Merkel risks bruising in crunch German votes

By Paul Carrel and Michael Nienaber

BERLIN (Reuters) - Isolated in Europe, Chancellor Angela Merkel faces a big test at home on Sunday when three German states vote in elections that risk eroding her base and undermining the migrant policy on which she has staked her legacy.

Merkel, known for her caution, took the high-risk step last summer of opening Germany's borders to refugees fleeing war in Syria - a move that made her Time magazine's Person of the Year but stoked angst among Germans about integrating the migrants.

Now voters in the three states - two in the west, and one in the former east - have a chance to punish Merkel, 61, just as she is trying to use her status as Europe's most powerful leader to push through an EU deal with Turkey to stop the migrant flow.

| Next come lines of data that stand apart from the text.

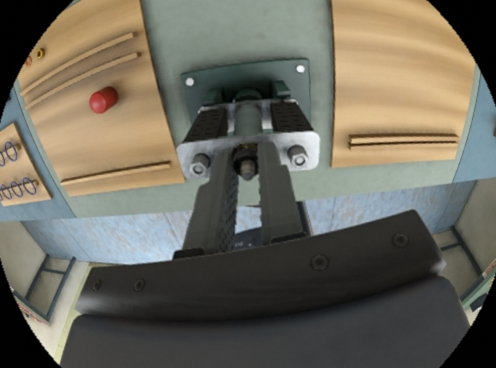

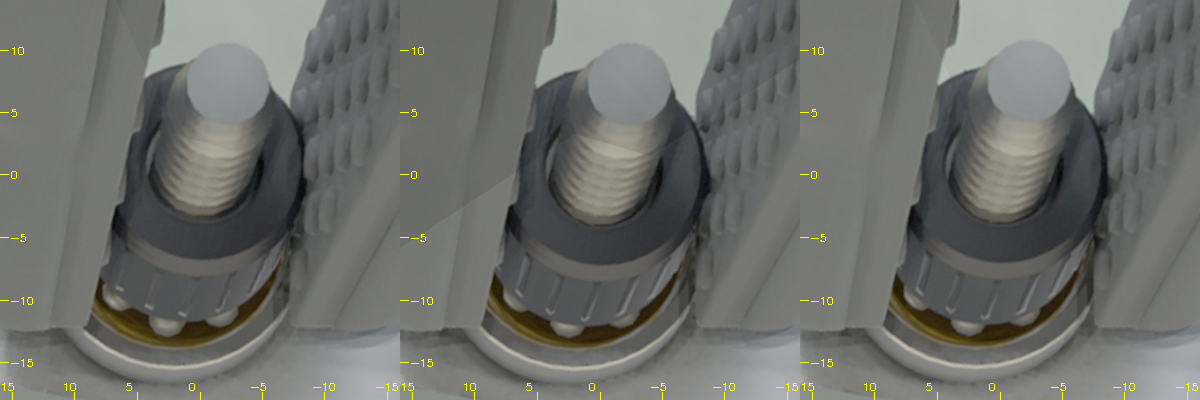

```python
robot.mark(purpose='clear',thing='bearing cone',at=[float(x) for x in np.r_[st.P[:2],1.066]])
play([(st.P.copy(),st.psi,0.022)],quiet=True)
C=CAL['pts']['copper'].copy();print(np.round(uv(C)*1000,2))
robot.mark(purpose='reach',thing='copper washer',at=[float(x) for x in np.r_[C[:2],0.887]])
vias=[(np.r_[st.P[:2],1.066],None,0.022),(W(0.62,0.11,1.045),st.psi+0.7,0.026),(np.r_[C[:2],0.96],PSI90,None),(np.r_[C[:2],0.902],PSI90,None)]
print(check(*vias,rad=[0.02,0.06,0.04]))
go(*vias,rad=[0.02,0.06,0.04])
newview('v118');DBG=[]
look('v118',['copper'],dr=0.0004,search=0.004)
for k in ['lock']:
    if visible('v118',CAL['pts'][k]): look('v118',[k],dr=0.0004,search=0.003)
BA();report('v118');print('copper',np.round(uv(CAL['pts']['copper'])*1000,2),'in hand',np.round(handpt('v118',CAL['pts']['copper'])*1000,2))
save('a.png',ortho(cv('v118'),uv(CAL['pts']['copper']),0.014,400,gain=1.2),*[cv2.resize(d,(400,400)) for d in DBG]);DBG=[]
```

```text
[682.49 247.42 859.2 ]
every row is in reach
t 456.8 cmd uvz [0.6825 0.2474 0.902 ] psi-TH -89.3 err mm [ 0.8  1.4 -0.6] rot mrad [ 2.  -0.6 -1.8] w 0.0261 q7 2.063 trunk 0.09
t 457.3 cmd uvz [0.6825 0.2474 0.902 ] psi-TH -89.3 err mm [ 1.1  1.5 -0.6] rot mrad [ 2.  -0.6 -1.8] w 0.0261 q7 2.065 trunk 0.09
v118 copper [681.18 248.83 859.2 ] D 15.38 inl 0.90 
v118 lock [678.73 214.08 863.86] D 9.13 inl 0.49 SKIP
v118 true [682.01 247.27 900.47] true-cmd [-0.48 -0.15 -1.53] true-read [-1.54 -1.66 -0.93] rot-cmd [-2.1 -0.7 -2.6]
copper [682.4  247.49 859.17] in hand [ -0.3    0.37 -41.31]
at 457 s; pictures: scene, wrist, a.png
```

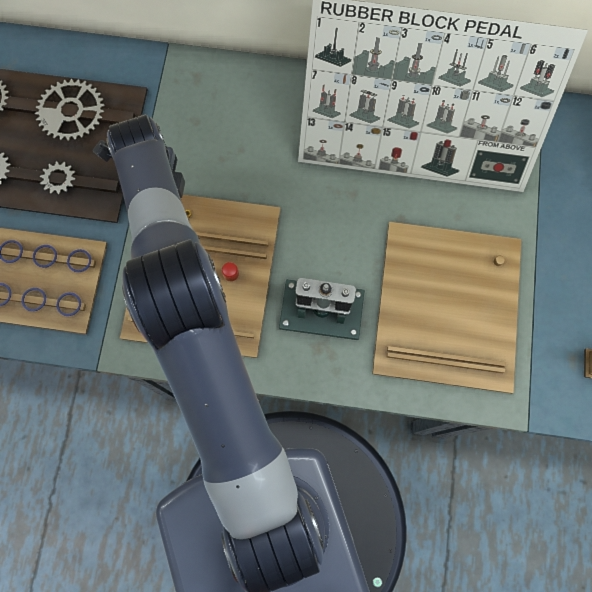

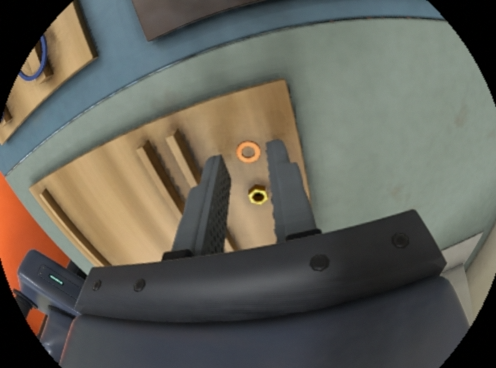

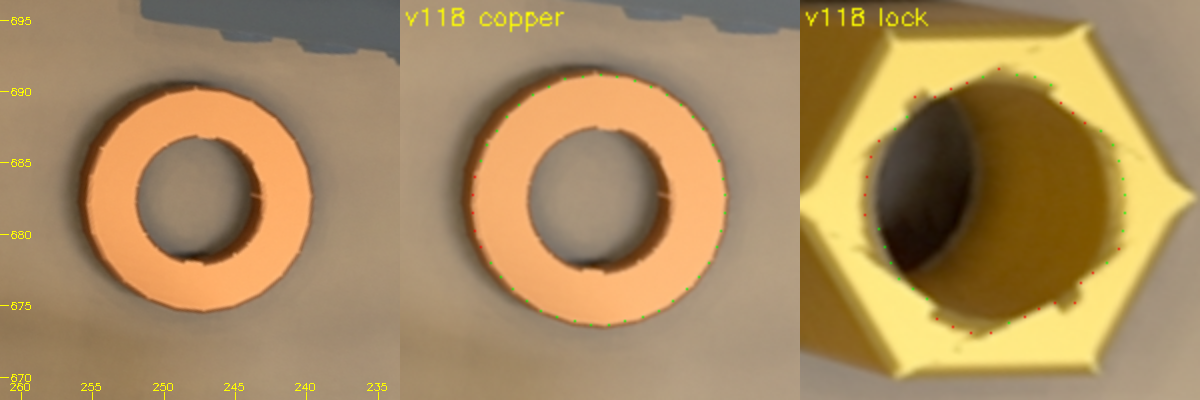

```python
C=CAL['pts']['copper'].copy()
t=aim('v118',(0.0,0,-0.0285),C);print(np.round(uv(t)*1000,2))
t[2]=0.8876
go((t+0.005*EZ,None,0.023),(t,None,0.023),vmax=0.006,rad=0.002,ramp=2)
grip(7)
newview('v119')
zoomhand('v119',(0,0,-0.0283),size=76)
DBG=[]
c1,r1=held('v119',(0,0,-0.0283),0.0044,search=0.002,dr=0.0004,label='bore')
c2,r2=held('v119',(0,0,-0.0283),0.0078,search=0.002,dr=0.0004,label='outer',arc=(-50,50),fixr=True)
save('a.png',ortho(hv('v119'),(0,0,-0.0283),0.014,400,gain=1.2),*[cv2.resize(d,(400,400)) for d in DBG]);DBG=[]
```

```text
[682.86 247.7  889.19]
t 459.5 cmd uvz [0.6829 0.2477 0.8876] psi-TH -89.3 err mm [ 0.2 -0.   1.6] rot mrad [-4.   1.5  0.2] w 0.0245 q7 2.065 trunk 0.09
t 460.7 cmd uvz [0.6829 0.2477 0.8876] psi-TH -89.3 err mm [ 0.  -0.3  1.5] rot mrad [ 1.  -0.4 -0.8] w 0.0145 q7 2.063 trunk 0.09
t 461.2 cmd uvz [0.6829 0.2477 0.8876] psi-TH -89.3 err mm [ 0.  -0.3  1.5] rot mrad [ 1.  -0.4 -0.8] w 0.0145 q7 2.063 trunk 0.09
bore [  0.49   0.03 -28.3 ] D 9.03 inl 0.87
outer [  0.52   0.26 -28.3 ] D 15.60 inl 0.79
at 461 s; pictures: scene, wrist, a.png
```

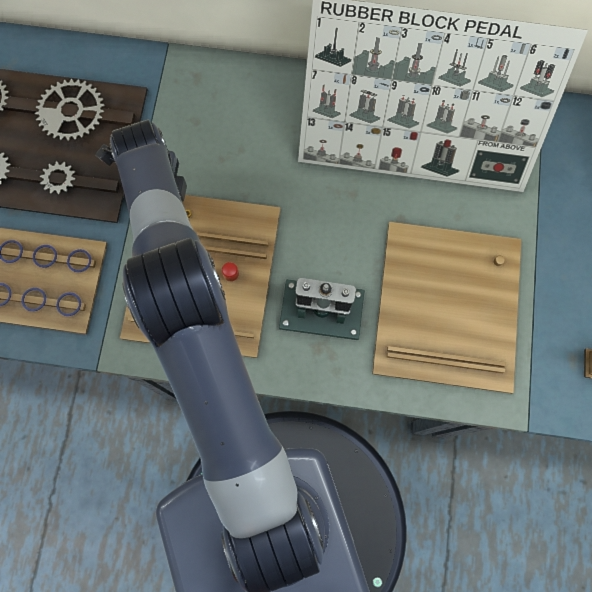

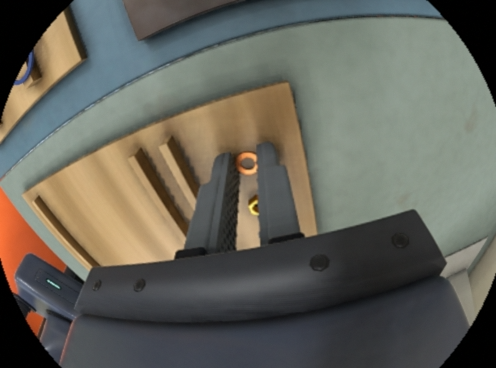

"Merkel will continue to be chancellor, but maybe with a black eye," said Matthias Kortmann at the University of Munich.

Such a loss of face would erode Merkel's standing at a crucial juncture in her efforts to deal with the refugee crisis that saw over 1 million migrants arrive in Germany last year.

She alarmed many European leaders at a summit earlier this week by gambling on a last-minute draft deal with Turkey to stop the migrant flow and demanding their support.

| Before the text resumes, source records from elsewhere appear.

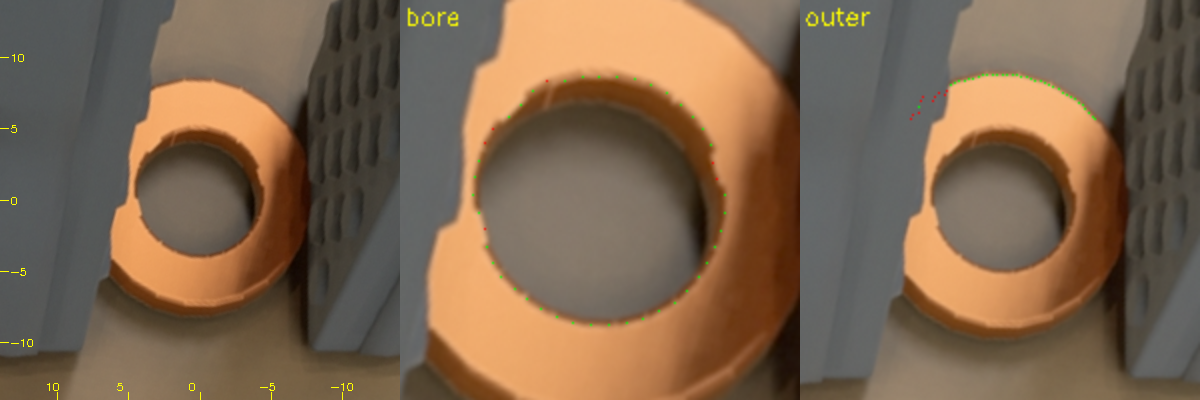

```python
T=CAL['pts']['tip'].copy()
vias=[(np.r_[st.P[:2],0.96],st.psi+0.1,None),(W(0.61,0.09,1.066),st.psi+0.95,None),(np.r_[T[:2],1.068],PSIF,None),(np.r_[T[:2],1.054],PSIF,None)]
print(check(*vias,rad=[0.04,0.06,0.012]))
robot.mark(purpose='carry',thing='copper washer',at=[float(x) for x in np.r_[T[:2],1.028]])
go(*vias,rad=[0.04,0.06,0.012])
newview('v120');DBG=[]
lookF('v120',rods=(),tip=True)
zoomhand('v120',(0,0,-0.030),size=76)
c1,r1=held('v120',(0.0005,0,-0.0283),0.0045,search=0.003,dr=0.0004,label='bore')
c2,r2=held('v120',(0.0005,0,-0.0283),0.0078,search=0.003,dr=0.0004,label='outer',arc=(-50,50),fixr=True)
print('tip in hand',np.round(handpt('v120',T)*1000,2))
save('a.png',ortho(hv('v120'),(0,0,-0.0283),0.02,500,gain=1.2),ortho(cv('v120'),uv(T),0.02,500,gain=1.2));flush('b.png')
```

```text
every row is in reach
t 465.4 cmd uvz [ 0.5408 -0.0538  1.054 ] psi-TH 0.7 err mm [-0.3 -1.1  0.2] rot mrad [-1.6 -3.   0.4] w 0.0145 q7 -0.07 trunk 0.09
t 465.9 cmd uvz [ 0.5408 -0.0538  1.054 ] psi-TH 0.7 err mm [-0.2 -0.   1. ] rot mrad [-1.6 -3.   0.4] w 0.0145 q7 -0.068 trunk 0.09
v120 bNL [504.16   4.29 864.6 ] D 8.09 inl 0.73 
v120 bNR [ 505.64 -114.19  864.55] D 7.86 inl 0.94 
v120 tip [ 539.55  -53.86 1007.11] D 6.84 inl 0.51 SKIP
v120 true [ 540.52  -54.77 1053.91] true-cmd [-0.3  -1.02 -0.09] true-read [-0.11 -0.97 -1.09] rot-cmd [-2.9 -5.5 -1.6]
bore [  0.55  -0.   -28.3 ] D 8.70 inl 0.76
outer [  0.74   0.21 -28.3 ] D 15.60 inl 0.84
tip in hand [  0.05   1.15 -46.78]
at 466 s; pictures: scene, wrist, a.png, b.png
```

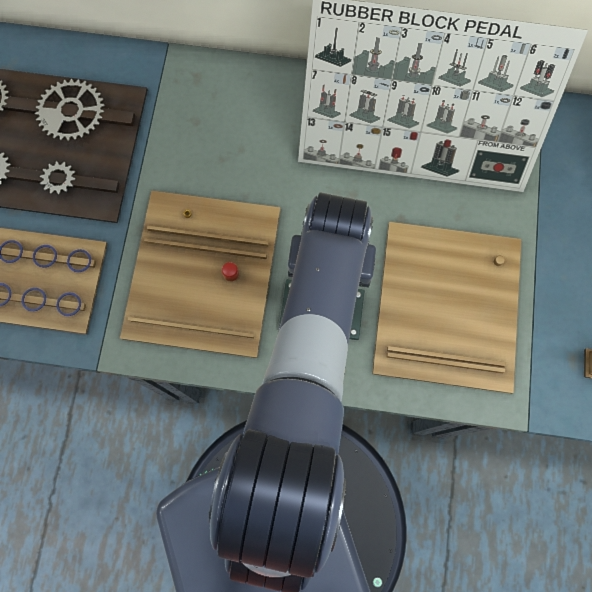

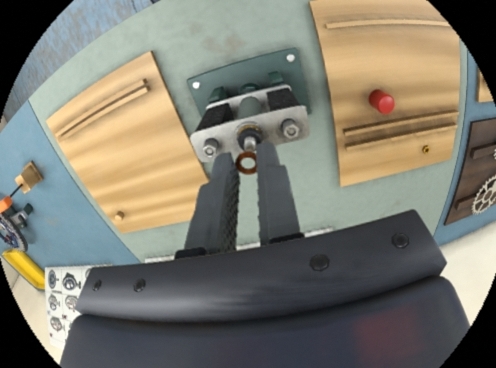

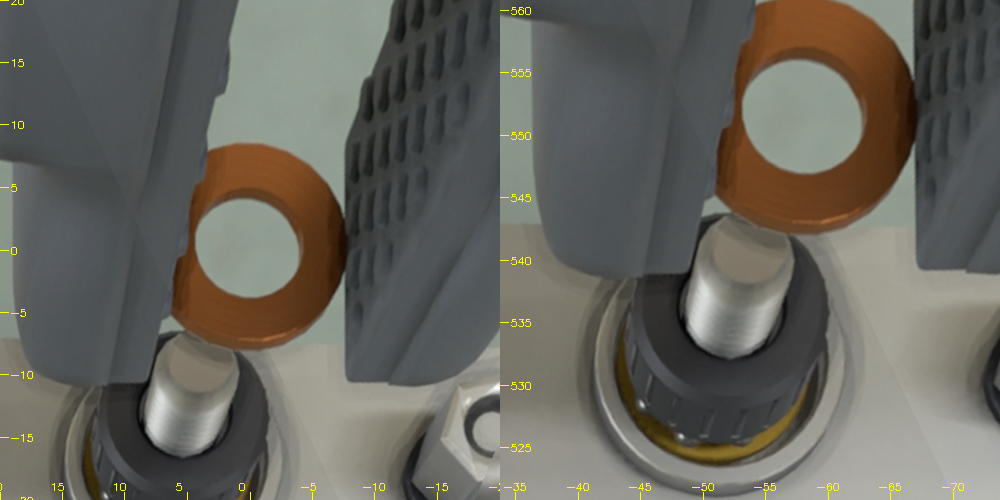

But Merkel, whose gravitas and reputation for deal-making has grown during her 10 years in power, must still seal the Turkey deal with EU leaders at their next summit on March 17-18.

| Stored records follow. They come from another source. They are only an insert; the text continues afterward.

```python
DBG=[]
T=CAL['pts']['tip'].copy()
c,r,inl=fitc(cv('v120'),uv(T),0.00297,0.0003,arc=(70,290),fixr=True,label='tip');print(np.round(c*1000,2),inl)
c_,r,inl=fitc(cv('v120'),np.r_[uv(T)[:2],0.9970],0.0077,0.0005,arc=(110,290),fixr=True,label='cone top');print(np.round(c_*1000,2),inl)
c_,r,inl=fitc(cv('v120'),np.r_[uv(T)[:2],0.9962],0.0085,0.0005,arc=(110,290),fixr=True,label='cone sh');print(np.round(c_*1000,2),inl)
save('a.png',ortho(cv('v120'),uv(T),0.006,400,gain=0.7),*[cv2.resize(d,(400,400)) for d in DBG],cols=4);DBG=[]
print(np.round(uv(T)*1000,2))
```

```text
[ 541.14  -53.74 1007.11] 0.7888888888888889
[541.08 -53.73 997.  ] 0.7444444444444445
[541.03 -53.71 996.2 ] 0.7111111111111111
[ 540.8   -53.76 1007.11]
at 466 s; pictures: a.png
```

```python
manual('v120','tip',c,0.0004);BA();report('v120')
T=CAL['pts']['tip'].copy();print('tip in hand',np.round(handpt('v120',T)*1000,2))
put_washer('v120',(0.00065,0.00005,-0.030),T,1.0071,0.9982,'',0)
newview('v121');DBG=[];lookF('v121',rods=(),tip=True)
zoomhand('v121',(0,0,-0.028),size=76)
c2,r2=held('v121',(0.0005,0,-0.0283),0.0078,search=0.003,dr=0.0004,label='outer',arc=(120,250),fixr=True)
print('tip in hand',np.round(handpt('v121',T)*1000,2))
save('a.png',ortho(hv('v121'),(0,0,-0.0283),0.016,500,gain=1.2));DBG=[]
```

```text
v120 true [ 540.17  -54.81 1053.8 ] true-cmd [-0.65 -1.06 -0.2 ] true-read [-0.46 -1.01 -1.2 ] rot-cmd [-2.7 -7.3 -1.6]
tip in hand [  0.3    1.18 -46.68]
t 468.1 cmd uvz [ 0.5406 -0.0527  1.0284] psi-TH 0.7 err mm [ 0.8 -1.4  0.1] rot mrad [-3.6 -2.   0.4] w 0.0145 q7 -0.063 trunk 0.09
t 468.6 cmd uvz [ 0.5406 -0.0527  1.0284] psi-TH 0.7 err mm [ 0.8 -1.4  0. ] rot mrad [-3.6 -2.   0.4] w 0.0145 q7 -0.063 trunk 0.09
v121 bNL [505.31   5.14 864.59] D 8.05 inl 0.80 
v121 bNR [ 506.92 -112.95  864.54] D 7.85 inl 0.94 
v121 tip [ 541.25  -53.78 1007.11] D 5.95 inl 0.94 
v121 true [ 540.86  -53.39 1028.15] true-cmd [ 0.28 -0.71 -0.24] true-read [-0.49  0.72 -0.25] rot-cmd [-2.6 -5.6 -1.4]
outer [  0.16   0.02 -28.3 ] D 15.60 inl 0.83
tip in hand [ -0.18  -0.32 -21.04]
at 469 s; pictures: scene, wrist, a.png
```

"If she cannot push through her approach then, she will not be able to avoid correcting her stance on refugee policy," said Oskar Niedermayer at Berlin's Free University.

Such a shift, which could include tightening Germany's borders, would be damaging to Merkel, who is expected to seek a fourth term in office at a federal election in 2017.

Snapping at the heels of her conservative Christian Democrats (CDU) is the Alternative for Germany (AfD) party, whose hardline stance on refugees could bring it big gains in all three states voting on Sunday.

Founded only in 2013, the AfD has morphed from an anti-euro zone bailout party into an anti-immigrant electoral force, to which the CDU is bleeding support in all three states.

SWING STATE

The three regions - Baden-Wuerttemberg and Rhineland-Palatinate in the west, and Saxony-Anhalt in the east - have a combined population of some 17 million, a fifth of Germany's 81 million.

The AfD is strongest in Saxony-Anhalt, where unemployment is running at over 10 percent. Polls put the AfD on as much as 19 percent support in the state, and ahead of the Social Democrats (SPD), Merkel's coalition partner in Berlin, a humiliation for a party that is bracing for big losses on Sunday.

"In Germany, as in the U.S., the party system is fanning out to the extremes," said Josef Joffe, publisher-editor of German weekly Die Zeit.

A weakened CDU is still poised to come first in Saxony-Anhalt, but its fate looks less rosy in the two other states.

In Baden-Wuerttemberg, a CDU stronghold for over 50 years before turning to a Green-led coalition with the SPD in 2011 after Japan's Fukushima nuclear disaster, the Greens' state premier Winfried Kretschmann, 67, is poised to pip his CDU rival.

But it is Rhineland-Palatinate, a wine-growing region, that is shaping up as the pivotal swing state.

There, Julia Kloeckner, a charismatic 43-year-old former German "wine queen" who has positioned herself as a candidate to succeed Merkel one day, has seen her lead shrink in recent weeks and is now neck-and-neck with SPD incumbent, Malu Dreyer.

"Whoever wins Rhineland-Palatinate, CDU or SPD, can present themselves as the overall winner," said Kortmann.

Merkel will campaign on Friday in Trier, an ancient Roman town in Rhineland-Palatinate, but she is having difficulty in getting her overall popularity as chancellor to rub off on the CDU's candidates in the state elections.

A poll this week put support for Merkel at its highest this year, with her winning 50 percent of votes in a hypothetical presidential-style election against SPD leader Sigmar Gabriel, on 13 percent.

"Depending on the outcome (of the state votes), Merkel could be weakened domestically, especially within her own party," said Kortmann. "But everybody knows that there is actually no alternative to her in the CDU."